Dracophyllum secundum R. Br. (Epacridaceae) often possessed ericoid mycorrhizas; fungal endophytes formed coils within cells of the epidermis of hair-roots. The plant plasma membrane extended around the hyphae. In some epidermal cells of hair-roots, both plant and fungal cells retained their structural integrity, both partners showing mitochondrial, vacuolar and lipid droplet profiles, and with much of the plant cytoplasm associated with the hyphal coils. In other epidermal cells of hair-roots, fungal coils were present but cytoplasmic features of both symbionts appeared to have broken down. Some epidermal cells showed no evidence of fungal infection. These three arrangements could occur in root-cells of the same age, and are interpreted as resulting from different stages in the development and degeneration of the infection by the mycorrhizal fungus.
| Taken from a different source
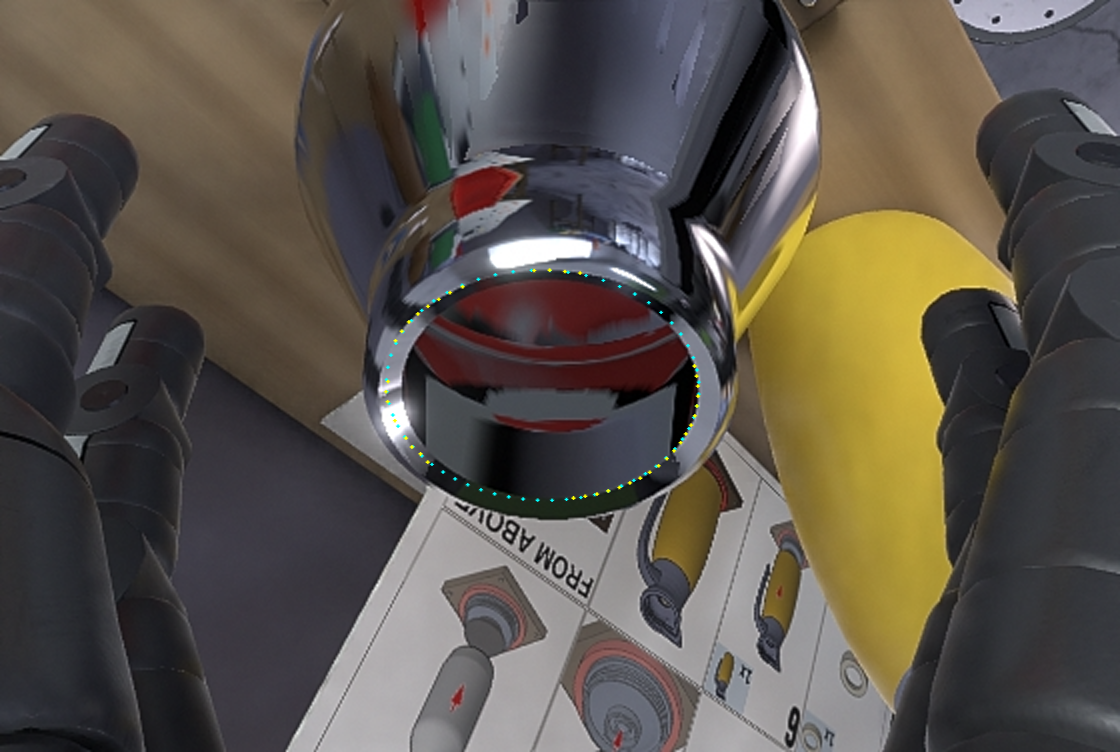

Two structural types of fungal endophyte here found in ericoid mycorrhizas in D. secundum: one with simple septa, Woronin bodies and two-layered walls (presumed to be an Ascomycete), and another with dolipore septa with imperforate parenthesomes (presumed to be a Basidiomycete). The possibilities that the mycorrhizas may be seasonal, and that mycorrhizal status varies from place to place, are discussed.